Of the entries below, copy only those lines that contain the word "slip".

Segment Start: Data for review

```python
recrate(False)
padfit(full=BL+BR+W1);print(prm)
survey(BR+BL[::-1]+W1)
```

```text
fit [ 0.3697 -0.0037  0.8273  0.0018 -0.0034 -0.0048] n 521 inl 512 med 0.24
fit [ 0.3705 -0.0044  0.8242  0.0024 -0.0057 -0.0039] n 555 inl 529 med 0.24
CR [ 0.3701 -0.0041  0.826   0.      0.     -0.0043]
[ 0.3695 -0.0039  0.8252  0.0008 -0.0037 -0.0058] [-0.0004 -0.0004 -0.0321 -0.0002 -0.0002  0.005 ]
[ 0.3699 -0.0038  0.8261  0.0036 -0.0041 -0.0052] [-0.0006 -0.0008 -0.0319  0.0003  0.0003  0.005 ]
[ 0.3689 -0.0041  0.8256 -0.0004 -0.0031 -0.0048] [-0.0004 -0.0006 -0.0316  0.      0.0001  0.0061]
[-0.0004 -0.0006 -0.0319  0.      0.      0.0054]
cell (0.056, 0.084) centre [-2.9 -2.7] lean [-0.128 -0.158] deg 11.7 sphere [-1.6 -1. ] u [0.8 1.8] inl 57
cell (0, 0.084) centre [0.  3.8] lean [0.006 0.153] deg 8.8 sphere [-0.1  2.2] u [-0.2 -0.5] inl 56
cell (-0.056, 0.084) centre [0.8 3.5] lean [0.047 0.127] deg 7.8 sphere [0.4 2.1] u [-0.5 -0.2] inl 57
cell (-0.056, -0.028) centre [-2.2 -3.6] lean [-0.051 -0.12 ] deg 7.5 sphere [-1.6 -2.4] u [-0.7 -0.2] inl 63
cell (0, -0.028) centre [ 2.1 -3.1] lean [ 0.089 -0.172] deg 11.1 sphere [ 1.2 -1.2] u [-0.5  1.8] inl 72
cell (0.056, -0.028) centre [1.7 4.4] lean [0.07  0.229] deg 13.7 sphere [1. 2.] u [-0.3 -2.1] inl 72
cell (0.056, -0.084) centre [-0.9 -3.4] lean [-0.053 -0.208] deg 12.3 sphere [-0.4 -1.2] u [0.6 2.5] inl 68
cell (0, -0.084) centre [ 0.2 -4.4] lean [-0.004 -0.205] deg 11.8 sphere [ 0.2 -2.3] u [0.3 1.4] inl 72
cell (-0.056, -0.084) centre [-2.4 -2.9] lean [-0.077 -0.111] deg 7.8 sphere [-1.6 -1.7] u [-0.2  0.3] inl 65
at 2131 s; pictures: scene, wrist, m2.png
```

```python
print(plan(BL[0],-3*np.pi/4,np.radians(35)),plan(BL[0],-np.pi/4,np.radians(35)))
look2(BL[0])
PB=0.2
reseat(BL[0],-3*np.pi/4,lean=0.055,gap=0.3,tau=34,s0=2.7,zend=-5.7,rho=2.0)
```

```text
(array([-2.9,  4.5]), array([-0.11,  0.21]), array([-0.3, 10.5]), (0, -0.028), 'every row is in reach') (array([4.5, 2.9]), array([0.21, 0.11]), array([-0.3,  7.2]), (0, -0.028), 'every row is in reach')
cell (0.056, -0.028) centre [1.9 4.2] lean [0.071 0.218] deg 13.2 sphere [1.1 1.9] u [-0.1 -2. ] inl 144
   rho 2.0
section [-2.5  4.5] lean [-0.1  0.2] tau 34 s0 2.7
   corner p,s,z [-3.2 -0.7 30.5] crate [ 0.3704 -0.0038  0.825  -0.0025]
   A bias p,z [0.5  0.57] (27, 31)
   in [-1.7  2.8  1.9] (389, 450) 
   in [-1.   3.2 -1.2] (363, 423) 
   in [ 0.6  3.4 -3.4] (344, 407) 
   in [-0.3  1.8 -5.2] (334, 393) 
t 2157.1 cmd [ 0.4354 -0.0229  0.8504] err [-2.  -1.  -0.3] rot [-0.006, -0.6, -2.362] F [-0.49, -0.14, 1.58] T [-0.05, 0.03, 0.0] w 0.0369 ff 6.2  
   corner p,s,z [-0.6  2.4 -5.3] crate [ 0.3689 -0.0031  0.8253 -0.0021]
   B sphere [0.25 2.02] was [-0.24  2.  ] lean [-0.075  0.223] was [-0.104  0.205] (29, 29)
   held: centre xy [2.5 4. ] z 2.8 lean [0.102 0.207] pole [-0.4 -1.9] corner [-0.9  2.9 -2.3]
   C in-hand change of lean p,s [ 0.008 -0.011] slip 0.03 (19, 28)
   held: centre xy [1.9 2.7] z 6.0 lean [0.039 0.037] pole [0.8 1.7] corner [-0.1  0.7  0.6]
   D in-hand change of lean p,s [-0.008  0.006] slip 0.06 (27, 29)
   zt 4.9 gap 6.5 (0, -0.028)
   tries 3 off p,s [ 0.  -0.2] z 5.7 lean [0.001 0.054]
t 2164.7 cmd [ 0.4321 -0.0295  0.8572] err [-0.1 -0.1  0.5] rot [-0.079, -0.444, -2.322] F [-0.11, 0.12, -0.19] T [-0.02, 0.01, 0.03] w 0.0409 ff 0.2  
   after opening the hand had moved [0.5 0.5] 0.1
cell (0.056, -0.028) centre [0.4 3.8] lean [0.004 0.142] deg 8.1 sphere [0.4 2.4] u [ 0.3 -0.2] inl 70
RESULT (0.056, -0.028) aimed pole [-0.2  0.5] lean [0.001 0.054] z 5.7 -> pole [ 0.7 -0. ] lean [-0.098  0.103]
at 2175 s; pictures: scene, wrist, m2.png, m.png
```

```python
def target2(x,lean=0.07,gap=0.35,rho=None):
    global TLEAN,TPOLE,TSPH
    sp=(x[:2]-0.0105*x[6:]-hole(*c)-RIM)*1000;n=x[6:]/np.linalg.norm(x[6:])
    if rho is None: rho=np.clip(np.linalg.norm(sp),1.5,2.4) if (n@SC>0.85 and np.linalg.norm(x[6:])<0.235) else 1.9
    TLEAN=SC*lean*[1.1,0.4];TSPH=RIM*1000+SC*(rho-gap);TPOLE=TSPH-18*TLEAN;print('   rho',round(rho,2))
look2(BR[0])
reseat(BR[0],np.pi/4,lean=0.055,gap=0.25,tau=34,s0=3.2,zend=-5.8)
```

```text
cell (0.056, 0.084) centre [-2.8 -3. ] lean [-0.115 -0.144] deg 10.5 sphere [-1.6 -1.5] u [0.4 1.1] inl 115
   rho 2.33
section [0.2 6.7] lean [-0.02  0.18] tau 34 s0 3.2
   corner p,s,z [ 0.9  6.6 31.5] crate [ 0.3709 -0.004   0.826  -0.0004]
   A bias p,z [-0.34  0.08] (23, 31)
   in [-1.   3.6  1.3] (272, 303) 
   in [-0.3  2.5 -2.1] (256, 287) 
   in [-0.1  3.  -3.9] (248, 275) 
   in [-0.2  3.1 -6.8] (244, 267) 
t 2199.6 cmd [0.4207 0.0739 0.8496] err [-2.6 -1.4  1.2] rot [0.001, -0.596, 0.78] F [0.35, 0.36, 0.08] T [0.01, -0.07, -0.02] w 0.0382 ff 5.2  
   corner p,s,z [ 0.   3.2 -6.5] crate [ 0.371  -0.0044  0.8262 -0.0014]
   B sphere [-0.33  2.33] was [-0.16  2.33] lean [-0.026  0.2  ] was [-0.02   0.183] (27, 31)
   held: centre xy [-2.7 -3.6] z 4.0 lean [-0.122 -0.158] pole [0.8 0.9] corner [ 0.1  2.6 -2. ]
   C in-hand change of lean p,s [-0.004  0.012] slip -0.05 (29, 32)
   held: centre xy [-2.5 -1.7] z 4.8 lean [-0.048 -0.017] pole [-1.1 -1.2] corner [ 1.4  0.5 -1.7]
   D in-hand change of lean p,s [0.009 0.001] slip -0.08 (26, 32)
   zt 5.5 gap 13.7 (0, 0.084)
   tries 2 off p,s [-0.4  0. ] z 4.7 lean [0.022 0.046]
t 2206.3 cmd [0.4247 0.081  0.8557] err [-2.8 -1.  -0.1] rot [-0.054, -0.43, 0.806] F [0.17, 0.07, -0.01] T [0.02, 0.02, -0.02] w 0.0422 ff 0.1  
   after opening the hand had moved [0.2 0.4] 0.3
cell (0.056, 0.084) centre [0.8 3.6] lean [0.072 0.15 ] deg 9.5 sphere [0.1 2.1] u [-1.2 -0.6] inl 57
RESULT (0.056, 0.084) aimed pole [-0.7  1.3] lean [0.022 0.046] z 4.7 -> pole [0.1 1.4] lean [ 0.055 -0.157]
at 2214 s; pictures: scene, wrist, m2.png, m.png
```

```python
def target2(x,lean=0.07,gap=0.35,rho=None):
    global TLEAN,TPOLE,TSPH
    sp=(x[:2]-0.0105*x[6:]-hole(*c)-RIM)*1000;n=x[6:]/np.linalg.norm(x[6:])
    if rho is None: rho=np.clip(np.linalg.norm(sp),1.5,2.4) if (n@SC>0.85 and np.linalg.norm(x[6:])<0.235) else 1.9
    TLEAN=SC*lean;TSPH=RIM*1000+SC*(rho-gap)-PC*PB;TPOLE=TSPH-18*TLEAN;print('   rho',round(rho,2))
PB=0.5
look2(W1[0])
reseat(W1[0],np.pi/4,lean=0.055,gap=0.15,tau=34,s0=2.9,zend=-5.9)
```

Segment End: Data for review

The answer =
   C in-hand change of lean p,s [ 0.008 -0.011] slip 0.03 (19, 28)
   D in-hand change of lean p,s [-0.008  0.006] slip 0.06 (27, 29)
   C in-hand change of lean p,s [-0.004  0.012] slip -0.05 (29, 32)
   D in-hand change of lean p,s [0.009 0.001] slip -0.08 (26, 32)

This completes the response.